I'm noting this though it doesn't apply to the OP, because I think some PPs are assuming that many WFH spouses could choose simply to stroll back into offices FT, but that isn't always the case. My DH is not the only person I know whose office has arranged things for at least partial WFH as a permanent thing, going forward.
Anonymous
Anonymous wrote:
Anonymous wrote:Are you still sleeping with him?

If you told him it’sa turn off and you stopped sleeping with him then that should have changed his behavior.


It's a chore that I give into occasionally. He knows I'm not interested.


Very few wives are interested.
Anonymous
Anonymous wrote:
Anonymous wrote:
Anonymous wrote:
Anonymous wrote:
Anonymous wrote:
Anonymous wrote:Have you thought about finding an office job?


I'm 50 years old and haven't worked in an office since I was early 30's.. I selected my line of work for the remote flexibility because we have kids. I also do not have an office to go to.


I get what you're saying - but you've enjoyed 20 years of getting to WFH and refuse to give it up. Can you understand why your husband enjoys it now, too?

I'm not saying you're wrong and he's right - just, I've worked from home on and off for 20 years too and it would really take something special for me to give it up.


UMMM - Years of working from home while raising kids.. Intentionally as I'm the main caretaker. Please do not glorify this.


Please, if she was working she had childcare. She took a lower pace job, got to work from and hang out with kids in afternoon, while he dragged himself to an office to bankroll her leaning out.


Said like someone who has never tried to respond to client follow up emails while a child asks you to play with them and the other child demands another snack. Or tried to finish writing a work proposal on your laptop outside swim/gymnastics/ballet/hockey. Or gotten the call that your kid has a fever and needs to be picked up right before you are scheduled to deliver a live webinar, when your partner is at least an hour from the school.
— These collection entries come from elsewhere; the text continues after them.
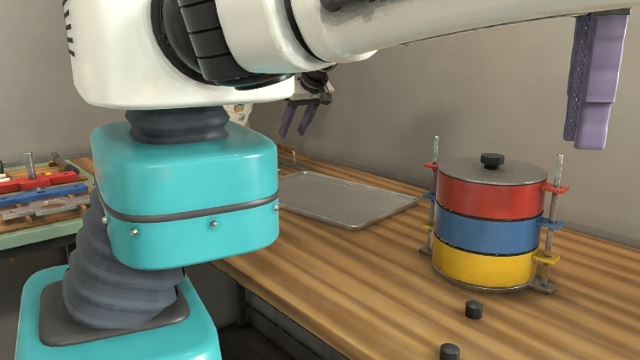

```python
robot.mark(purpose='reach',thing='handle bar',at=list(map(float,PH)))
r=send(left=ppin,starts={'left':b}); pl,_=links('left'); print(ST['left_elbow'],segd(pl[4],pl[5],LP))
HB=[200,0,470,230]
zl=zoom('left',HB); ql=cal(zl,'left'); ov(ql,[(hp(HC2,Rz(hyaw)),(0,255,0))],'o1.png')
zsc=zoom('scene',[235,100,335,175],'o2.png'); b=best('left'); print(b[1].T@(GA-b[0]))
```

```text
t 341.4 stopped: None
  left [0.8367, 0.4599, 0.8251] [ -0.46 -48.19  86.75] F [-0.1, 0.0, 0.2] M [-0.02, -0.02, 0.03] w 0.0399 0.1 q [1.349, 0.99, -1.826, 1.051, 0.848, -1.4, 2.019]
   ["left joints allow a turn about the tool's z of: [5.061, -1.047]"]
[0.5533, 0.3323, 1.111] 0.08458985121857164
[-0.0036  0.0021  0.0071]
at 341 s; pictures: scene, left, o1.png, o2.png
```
I am very grateful for my flexible, WFH job that enables me to be present in my kids’ lives. But it is very different from a WFH set up that merely allows you to sleep in late and wear sweat pants all day. Comparing OP’s WFH experience to her husband’s is inaccurate. For her WFH was essential to family functioning. To him, it’s a cool perk.


If op can’t afford to use a wework spade, she doesn’t have that kind of job. She leaned back and DH made the money.
Anonymous
Anonymous wrote:
Anonymous wrote:
Anonymous wrote:
Anonymous wrote:Some of this resonates with me, too. We were full time remote during the pandemic and my husband’s job stayed remote. My husband rarely stays in his office (we only have one office) and will sit on the couch or wherever I am for hours. The only time he leaves is to go to Costco or grocery shopping. On the weekends we will do stuff as a family or I will meet friends but he rarely does anything on his own. It drives me crazy. I am an introvert and something of a homebody who needs time alone to feel recharged and the only time I can be alone is if I go to bed early.
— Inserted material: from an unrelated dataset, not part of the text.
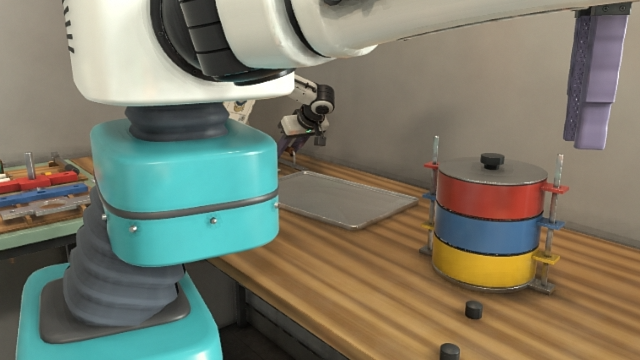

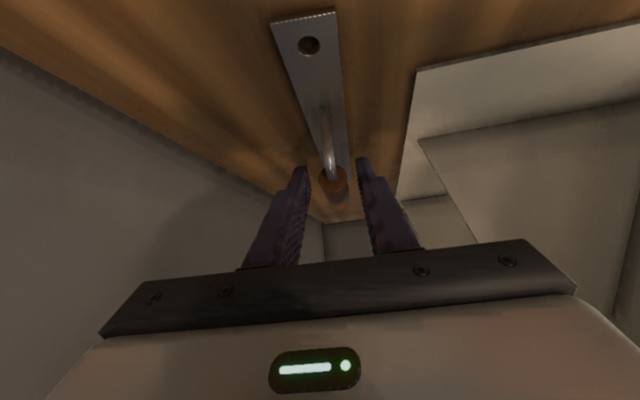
You bring up a good point. I'm one of the sahm who posted earlier about getting my dh back in the office 2-3x/wk. I am an introvert and need dedicated alone time in a quiet house each day. When I had babies and toddlers at home nap time and later quiet time were strictly enforced. This aspect of my personality was well established before we got married.

OP, if this resonated with you it might be a fair discussion point with you DH. I'm guessing if you have WAH for this long it's a really important component of your overall well being.


God, you’re all so ridiculous. She is the one who has a problem with the situation. She can be the one to change.


We may seem ridiculous but you are absolutely ignorant and clueless. Get a grip on reality, personalities, and the importance of one's well-being. Especially a working parent who is mainly responsible for kids.


You’re impressively wrong. “Personalities?” Get a grip on OP’s ridiculous entitlement.